There are basically two ways you can go about it if you want to help customers on your website. On the one side, you can sit comfortably and answer any customer questions, either by telephone, chat, or email. This is client service that is reactive. On the other hand, before customers ask for it, you can show initiative and offer help. This is proactive service to the customer.
When you are questioned, there is certainly nothing wrong with responding. However, reaching out to a customer and solving a potential problem before the customer asks for help is much more powerful.
Proactive Customer Service Definition
Proactive customer service is a customer support approach where companies make the first move to help customers. These companies are going out of their manner to discover prospective issues first and then solve them before clients have to ask for assistance. If your company is doing reactive or proactive customer service, an easy way to tell is to ask yourself: who is making the first move? You or the client? If unless they ask for help, the customer will not receive help, you will be doing reactive customer service. It is proactive customer service if you tend to give alternatives to issues before forcing the client to ask for assistance.

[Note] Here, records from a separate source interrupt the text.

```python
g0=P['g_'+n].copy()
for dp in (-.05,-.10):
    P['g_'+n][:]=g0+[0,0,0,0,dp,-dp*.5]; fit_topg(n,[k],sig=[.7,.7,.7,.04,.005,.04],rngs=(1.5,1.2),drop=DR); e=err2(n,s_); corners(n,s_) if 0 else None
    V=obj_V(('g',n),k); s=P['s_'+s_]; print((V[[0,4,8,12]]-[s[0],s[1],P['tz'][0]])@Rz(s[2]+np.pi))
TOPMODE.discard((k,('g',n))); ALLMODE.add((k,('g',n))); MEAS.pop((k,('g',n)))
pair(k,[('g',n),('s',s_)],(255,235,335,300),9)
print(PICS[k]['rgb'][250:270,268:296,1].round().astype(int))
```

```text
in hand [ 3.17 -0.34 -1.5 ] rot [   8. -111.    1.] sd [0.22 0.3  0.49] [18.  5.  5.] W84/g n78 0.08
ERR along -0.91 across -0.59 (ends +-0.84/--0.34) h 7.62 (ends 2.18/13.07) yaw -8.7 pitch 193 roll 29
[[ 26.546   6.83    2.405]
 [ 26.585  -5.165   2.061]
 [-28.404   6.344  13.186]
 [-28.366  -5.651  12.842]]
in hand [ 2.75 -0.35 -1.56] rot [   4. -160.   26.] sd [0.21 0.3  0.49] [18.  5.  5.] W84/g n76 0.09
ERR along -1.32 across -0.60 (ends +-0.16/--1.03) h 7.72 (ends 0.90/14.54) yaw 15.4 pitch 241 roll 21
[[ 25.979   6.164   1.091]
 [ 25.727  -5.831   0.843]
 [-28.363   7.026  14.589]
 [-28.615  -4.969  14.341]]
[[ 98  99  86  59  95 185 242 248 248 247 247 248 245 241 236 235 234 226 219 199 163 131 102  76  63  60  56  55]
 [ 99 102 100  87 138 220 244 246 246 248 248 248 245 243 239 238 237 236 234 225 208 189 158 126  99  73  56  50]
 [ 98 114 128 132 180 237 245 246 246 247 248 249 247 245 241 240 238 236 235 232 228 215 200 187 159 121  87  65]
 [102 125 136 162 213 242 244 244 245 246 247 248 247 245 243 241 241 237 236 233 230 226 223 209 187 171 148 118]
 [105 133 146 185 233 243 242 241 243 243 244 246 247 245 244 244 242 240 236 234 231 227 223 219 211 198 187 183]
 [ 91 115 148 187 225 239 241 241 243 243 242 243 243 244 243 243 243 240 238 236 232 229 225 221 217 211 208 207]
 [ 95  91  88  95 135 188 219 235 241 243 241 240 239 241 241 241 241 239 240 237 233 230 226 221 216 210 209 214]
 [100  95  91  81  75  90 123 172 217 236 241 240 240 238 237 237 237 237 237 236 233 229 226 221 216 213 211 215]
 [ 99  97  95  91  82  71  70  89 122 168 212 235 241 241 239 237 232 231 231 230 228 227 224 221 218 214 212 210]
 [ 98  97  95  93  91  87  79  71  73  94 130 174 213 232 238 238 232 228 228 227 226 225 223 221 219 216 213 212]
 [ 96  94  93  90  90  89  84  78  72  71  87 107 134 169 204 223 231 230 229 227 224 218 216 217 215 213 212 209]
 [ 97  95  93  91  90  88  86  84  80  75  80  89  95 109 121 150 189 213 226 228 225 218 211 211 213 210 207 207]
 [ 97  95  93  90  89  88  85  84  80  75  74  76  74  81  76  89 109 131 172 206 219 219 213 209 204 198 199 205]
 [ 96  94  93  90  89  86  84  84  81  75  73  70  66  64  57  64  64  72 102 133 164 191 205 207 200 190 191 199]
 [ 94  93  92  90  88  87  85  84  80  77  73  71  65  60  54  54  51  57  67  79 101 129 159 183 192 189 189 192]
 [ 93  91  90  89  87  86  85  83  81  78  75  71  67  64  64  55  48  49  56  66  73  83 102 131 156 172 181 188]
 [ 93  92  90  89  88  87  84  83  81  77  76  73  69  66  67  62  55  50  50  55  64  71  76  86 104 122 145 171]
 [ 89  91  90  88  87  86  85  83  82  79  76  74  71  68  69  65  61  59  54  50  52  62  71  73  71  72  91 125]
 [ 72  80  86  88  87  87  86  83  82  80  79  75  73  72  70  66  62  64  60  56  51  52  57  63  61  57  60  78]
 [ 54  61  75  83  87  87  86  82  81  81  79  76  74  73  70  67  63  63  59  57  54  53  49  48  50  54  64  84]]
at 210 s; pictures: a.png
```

Why Proactive is Better Than Reactive Customer Service
Proactive customer service will allow you through incredible customer service experiences to create customer loyalty. Second, all the tools that you use to monitor customer activity can provide valuable customer feedback. You can make more informed choices about product design based on customer feedback. You will also be able to create resources without the need to involve an agent to solve the problems. Finally, proactive customer service enables you to create an optimal way on your website to seek help.
How to Implement Proactive Customer Service
When switching from reactive to proactive customer service, the biggest challenge you need to overcome is to find situations where a customer needs your help before they even ask for it. You need to understand what on your website is the greatest pain to cope with or what causes clients to scratch their heads and ask questions.
There are two methods you can do that: by collecting feedback and tracking user activity.
Collecting Feedback
First, you can begin to listen more carefully to what your clients are saying. If a group of clients are experiencing a certain issue and they are telling you about it, the same issue likely occurs to a silent majority of users.
You can identify common customer pain points and fix them by gathering customer feedback. You can gather the feedback in many ways: surveys, emails, at the end of a chat or a phone call. For businesses using live chat, another feedback-gathering alternative is live chat. Many live chat solutions provide a way to collect feedback during chatting.
Tracking User Activity
You understand what’s even more compelling than providing useful equipment for self-service? Step in when a client faces a difficult issue. You need more than just a feedback platform for that kind of assistance. You need to monitor the activity of clients on your website in real time. A live chat is one of the fastest ways you can get something like that on your website. Most live chat offers a way not only to get in contact with your clients, but also to see what they’re up to when you visit your website.
Overall
Proactive customer support is certainly a major step forward from the simple reactive handling of instances. Going the extra mile for clients and dealing with a lot of issues before they can even manifest makes clients come back for more.